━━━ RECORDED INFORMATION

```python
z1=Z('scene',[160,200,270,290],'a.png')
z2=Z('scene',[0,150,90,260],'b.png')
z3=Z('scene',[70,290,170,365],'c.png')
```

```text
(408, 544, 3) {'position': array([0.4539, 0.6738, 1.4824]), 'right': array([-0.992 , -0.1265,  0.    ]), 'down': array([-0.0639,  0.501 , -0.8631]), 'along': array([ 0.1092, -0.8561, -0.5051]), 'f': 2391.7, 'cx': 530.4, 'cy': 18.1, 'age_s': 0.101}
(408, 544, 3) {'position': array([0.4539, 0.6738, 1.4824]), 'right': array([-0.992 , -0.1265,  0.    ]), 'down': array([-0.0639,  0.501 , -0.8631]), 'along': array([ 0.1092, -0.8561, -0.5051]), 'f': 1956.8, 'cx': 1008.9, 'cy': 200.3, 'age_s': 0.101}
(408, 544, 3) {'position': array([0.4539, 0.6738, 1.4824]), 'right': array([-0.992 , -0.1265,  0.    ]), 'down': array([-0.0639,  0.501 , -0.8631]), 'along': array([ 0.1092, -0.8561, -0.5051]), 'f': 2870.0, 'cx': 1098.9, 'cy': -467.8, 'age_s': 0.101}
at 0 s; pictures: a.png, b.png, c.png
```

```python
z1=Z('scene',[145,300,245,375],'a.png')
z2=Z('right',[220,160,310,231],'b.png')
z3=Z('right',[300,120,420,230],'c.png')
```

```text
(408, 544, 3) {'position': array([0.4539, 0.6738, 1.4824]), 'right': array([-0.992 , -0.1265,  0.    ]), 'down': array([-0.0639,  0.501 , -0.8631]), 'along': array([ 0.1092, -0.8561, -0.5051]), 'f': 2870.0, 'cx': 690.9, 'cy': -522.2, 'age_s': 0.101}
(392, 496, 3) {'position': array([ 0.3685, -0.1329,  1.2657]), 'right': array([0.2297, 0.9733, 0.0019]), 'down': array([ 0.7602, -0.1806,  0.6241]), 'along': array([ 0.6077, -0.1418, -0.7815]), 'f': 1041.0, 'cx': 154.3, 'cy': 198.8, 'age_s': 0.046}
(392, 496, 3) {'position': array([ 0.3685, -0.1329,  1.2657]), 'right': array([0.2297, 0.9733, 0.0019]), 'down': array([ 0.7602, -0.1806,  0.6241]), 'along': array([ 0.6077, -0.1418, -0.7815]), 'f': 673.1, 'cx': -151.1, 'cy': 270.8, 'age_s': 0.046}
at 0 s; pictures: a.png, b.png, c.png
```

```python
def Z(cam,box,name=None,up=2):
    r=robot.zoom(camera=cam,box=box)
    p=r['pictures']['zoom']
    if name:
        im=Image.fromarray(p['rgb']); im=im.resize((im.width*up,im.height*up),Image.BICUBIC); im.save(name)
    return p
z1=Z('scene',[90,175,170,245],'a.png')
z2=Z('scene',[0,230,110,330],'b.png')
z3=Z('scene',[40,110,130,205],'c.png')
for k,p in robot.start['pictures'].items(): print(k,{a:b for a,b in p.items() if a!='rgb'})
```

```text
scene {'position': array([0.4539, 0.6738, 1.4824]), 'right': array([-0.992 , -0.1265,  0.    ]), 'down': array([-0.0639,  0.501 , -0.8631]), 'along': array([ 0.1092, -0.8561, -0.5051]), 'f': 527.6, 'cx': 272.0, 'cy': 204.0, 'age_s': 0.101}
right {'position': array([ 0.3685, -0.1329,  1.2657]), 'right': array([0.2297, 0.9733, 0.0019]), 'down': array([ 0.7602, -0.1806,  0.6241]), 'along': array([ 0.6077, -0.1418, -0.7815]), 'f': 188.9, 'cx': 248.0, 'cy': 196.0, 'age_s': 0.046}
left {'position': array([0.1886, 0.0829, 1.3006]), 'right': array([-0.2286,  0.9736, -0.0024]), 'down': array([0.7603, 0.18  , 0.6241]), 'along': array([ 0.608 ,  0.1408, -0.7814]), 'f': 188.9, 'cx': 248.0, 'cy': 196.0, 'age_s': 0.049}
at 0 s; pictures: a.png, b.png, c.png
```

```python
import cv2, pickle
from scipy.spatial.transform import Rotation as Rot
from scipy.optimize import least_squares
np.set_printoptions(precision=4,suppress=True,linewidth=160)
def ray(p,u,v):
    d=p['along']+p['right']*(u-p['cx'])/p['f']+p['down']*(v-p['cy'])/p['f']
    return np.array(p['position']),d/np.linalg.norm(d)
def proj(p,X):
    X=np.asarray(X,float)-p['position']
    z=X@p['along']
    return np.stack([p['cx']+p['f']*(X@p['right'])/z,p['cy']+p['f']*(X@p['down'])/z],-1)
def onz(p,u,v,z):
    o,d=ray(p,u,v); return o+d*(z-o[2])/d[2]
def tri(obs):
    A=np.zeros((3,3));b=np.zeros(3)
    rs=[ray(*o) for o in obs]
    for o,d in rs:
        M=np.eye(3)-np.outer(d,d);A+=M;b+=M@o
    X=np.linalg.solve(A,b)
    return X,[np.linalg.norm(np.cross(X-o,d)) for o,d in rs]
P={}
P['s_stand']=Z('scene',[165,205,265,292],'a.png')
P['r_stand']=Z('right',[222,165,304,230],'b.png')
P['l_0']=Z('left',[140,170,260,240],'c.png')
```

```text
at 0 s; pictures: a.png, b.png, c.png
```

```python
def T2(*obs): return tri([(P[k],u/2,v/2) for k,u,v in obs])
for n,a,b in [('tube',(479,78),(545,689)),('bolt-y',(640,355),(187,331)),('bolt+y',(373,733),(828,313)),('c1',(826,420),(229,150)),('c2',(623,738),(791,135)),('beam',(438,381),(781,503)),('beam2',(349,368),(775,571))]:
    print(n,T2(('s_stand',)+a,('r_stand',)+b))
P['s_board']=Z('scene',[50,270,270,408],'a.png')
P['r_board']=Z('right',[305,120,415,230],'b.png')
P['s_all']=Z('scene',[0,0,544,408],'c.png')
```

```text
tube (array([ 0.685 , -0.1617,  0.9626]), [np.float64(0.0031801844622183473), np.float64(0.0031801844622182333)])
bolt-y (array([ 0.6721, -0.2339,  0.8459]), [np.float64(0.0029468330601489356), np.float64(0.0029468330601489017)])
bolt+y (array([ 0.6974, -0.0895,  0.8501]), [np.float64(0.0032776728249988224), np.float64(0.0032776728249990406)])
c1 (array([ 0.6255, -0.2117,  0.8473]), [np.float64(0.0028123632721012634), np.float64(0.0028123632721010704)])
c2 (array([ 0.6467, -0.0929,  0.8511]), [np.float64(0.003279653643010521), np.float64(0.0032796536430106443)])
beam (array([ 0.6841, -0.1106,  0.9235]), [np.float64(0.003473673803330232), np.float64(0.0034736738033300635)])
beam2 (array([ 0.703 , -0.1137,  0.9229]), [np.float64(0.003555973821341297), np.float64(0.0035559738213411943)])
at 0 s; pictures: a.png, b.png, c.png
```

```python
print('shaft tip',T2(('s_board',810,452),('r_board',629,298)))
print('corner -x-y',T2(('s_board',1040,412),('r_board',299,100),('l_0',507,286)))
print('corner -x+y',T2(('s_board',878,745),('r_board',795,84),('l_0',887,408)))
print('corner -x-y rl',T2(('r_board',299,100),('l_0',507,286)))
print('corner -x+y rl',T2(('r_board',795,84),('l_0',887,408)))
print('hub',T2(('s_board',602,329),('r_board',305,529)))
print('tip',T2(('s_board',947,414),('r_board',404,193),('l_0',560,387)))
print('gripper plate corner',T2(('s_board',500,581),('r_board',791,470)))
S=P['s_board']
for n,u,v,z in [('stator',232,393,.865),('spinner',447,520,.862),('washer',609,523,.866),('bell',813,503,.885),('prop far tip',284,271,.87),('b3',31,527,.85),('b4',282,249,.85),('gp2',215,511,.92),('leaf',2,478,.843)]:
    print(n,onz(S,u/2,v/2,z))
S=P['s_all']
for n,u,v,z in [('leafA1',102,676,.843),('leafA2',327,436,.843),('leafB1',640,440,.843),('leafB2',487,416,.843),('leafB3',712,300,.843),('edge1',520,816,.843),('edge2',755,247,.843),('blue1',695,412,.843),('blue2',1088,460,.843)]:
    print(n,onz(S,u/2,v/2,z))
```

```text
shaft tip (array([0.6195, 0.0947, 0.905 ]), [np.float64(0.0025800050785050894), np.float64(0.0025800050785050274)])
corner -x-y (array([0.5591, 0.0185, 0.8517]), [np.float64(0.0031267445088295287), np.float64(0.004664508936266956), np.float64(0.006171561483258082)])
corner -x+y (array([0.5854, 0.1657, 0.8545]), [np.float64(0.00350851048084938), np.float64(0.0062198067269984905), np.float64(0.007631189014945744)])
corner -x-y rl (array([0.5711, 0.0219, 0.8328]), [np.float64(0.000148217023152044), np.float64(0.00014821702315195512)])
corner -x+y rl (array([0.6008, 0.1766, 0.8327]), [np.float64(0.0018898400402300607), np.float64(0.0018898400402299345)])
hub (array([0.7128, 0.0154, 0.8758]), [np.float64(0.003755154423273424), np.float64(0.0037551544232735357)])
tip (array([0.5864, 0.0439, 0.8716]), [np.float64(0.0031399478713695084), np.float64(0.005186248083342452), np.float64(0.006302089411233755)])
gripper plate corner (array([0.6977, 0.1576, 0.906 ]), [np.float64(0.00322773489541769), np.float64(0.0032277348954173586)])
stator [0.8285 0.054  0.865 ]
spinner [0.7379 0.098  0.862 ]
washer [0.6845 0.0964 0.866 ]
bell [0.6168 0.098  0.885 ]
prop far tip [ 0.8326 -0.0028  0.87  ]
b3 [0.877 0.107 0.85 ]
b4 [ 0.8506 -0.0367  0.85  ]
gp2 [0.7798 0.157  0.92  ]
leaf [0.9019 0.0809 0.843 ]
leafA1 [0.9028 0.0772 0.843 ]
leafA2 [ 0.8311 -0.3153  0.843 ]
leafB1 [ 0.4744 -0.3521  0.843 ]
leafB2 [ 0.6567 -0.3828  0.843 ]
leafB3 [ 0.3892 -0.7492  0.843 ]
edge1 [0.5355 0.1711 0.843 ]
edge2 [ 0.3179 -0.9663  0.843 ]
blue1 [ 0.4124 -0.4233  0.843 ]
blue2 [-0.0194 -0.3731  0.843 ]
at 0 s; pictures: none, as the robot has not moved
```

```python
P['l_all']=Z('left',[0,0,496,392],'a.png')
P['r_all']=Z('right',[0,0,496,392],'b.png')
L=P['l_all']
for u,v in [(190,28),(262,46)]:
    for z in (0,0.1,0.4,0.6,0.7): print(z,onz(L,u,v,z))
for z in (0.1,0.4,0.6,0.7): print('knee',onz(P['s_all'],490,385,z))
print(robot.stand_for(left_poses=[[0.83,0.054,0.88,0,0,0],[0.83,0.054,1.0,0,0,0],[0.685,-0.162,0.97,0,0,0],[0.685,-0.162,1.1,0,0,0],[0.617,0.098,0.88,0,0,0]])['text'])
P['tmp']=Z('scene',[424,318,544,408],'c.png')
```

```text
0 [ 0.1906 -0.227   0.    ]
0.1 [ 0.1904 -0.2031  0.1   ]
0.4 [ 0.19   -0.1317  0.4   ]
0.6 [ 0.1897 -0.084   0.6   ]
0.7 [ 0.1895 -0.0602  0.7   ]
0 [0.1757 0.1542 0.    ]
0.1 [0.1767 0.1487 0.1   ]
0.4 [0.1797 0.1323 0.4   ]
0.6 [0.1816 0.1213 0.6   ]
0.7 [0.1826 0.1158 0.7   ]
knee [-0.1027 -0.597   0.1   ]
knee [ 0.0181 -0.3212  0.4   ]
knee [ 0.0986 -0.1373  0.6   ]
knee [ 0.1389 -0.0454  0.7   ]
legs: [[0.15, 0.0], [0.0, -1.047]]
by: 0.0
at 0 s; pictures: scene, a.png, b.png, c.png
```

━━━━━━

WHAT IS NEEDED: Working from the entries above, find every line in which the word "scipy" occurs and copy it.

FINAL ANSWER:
from scipy.spatial.transform import Rotation as Rot
from scipy.optimize import least_squares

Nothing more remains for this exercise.